I remember watching the lead singer, a little man with long side burns and a baseball cap reaching up to sing into the microphone while he played guitar and I remember the other guitar player and the bassist bouncing around all over the stage. I hated the music, but I couldn’t turn it off.
That’s the only thing I remember from that day, I don’t remember what other bands came on or who the announcer were. That performance is literally the only thing I remember from that afternoon. And that’s because at that moment my relationship with music changed forever.
Before this I liked music. My family were music people. My grandpa was a singer, guitar player, all around entertainer. Through him I learned all about Dean Martin and Frank Sinatra. My mom loved music and always had something playing in the kitchen while she made dinner or did the dishes, lots of Cher, Rod Stewart, Jim Croce. My dad was a “hippie” and sound master that could make any sound system sound great. He introduced me to all kinds of different music from The Beatles to Jimmy Buffet. I spent most of my childhood traveling up and down I-15 listening to county and Elvis and The Eagles. I was not musically sheltered.
I enjoyed music. I was a 90s kid so of course I loved The Spice Girls and Britney Spears (first concert when I was in 5th grade). And of course I took part in the great NSYNC vs Backstreet Boys debate (Team Backstreet here). I owned some mainstream country albums, Toby Keith, Alan Jackson, Shania Twain. My friends in elementary introduced me to Avril Lavigne. And at this point I had started to get into the pop punk scene. I enjoyed Simple Plan, Blink-182 and like everyone else, I had been obsessed with Green Day’s American Idiot. But, for the most part I was only a step or two beyond a casual consumer of music.
Then this happened and I have never been the same. I currently own more than 300 physical CDs, have curated Playlists for every occasion on my Spotify, live for live concerts, and drive my friends crazy with my buckets of useless musical knowledge.
Although I hated the performance, days later I couldn’t get it out of my head and I needed to know who that band was and what that song was.
I took to the internet and googled whatever lyrics I could recall until I finally found the song. I don’t remember if I found the music video or just a studio version of the song, but I listened to it carefully. And then again. And again…And again. And I was obsessed.

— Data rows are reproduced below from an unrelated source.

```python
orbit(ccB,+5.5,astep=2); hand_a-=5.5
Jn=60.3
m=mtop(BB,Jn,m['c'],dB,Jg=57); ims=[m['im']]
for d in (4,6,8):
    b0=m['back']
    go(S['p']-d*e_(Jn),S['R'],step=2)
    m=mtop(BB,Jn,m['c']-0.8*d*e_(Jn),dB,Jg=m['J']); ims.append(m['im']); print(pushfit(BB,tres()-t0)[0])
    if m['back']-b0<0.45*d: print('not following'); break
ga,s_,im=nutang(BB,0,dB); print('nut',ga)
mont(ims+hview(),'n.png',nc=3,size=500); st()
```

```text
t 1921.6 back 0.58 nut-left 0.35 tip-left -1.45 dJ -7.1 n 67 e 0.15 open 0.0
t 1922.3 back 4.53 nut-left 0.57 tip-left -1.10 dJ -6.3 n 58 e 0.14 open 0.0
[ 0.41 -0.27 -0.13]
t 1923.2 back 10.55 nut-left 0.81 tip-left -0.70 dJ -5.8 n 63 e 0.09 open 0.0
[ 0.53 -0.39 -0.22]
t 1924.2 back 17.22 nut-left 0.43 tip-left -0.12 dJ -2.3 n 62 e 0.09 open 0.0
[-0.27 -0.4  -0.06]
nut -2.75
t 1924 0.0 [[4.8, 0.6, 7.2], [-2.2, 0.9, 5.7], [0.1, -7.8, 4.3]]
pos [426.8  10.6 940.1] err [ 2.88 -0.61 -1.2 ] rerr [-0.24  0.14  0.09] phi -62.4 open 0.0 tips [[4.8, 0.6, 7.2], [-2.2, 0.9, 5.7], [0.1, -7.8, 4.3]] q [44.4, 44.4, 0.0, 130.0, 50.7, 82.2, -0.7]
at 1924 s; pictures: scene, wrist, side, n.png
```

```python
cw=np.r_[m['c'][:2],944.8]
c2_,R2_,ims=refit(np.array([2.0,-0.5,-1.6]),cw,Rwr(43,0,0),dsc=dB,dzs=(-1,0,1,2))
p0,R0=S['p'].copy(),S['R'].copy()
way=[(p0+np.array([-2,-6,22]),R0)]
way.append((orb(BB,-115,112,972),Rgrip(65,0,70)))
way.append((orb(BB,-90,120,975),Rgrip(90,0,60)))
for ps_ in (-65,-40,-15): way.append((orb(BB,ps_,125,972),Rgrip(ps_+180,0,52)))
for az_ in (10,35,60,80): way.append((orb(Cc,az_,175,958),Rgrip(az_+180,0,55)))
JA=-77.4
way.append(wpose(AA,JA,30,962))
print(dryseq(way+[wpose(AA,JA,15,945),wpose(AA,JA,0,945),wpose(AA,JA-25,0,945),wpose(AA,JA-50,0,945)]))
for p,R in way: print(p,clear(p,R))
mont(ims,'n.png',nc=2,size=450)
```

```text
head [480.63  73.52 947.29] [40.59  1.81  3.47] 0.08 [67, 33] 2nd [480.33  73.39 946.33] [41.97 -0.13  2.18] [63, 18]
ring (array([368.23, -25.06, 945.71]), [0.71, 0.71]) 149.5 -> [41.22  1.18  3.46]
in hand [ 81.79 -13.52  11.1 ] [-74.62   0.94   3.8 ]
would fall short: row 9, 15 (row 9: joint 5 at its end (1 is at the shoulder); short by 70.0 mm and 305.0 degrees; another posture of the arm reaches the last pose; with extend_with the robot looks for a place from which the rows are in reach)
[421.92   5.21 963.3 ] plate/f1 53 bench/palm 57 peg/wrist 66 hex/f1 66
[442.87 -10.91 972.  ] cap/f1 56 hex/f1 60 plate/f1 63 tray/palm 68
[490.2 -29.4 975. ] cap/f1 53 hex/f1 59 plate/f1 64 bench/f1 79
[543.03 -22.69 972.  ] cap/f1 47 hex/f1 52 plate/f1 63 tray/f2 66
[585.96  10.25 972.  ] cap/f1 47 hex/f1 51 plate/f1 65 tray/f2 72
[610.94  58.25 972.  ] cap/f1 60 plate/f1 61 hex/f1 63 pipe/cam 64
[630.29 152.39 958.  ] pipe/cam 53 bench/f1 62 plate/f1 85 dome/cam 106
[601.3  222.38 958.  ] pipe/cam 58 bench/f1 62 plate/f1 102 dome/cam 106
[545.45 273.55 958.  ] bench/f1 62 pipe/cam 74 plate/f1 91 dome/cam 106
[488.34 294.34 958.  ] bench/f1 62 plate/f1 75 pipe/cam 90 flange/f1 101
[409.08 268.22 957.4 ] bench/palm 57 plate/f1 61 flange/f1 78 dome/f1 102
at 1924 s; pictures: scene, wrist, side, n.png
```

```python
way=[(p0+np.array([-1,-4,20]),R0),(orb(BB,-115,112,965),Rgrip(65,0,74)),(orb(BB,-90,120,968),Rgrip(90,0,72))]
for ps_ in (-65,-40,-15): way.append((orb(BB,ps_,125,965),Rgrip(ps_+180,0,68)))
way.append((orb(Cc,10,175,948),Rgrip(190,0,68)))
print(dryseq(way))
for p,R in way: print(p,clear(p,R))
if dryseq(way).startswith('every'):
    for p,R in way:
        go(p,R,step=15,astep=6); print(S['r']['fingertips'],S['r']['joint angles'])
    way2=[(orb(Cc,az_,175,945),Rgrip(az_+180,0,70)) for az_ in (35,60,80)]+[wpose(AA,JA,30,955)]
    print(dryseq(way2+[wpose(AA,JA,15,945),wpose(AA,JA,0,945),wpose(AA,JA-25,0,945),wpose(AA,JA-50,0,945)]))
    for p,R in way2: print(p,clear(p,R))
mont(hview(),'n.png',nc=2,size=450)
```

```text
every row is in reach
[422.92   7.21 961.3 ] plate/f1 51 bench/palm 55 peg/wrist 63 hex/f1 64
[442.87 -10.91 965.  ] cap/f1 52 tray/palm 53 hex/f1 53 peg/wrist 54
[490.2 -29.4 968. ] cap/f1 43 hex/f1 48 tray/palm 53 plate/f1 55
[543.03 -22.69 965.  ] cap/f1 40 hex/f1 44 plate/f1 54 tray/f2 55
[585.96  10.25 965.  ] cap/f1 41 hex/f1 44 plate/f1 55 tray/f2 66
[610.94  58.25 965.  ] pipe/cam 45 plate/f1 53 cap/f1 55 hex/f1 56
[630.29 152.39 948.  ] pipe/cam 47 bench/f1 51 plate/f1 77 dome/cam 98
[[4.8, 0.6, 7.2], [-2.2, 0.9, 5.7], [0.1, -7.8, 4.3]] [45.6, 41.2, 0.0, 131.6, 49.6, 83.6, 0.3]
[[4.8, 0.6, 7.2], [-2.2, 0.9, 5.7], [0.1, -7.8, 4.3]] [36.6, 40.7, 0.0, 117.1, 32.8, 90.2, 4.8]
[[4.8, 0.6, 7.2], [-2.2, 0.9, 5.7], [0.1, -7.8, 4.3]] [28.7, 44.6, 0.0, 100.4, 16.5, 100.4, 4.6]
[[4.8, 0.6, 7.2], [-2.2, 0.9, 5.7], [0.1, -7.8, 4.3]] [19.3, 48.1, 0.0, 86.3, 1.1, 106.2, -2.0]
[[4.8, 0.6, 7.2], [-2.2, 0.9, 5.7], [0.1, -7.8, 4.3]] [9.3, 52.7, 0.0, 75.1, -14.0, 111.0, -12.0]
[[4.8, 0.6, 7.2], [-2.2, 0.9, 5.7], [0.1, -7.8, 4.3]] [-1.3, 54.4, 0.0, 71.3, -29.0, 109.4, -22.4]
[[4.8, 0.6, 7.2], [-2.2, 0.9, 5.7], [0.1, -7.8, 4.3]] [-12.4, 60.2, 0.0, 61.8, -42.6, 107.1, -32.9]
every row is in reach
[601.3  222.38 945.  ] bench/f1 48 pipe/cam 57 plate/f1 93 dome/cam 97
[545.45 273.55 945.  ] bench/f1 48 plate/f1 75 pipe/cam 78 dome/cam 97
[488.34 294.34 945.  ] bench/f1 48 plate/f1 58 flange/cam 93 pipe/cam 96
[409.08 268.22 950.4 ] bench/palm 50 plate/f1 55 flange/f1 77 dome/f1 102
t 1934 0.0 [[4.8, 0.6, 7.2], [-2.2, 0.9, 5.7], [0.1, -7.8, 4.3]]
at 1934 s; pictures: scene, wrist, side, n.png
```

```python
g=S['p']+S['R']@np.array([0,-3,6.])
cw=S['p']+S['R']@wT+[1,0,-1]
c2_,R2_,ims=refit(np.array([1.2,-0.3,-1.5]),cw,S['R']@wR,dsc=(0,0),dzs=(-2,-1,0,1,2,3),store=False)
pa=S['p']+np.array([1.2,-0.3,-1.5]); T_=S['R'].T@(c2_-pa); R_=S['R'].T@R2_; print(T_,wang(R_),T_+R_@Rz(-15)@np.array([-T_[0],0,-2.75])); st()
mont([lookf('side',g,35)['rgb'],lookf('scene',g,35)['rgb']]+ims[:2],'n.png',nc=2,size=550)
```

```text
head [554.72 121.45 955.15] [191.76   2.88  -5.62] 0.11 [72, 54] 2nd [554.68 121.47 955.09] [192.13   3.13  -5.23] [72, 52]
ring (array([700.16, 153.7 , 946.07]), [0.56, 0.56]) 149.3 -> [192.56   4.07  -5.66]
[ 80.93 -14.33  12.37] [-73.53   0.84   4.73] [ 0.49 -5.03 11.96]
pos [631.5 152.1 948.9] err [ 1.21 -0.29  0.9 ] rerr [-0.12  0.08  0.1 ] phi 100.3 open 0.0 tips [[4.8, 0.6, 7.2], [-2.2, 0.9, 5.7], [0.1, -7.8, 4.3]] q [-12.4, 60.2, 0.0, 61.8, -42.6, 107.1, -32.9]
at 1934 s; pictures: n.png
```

I honestly, cannot even begin to put into words the way Fall Out Boy, the album From Under the Cork Tree, and honestly all of their music has changed my life. Music would not hold the kind of importance and power it does in my life had it not been for me finding this song. I probably would have never discovered 90% of the music that means everything to me now. Without Fall Out Boy I do not believe I would be the person I am today, and that is no exaggeration. They were the catalyst that led me to so many different artists and things that have ultimately shaped the way I view things, the way I relate to people and events, the activities I find enjoyable, and even how I express myself. As a writer and creator, their lyrics and the way they share their stories are so inspiring to me and always have been.
By the time I started high school that Fall, I was fully immersed in Fall Out Boy. I had gone back and educated myself on all of their past work, Take This to Your Grave and their LP Evening Out with Your Girlfriend. I knew all of their songs by heart, and their song titles too. I spent that summer becoming familiar with all the other bands similar to them and bands that they worked with. And although I never made it to Warped Tour until 2008, I spent that summer really teaching myself all about Warped Tour culture – the people, the fashion, the bands. FUSE’s Warped Tour coverage was my everything.
Yesterday, From Under the Cork Tree turned 15 and, although I did a horrible job, I thought this was the perfect time to share how I was introduced to Fall Out Boy and how it changed my life.
Thank you Fall Out Boy!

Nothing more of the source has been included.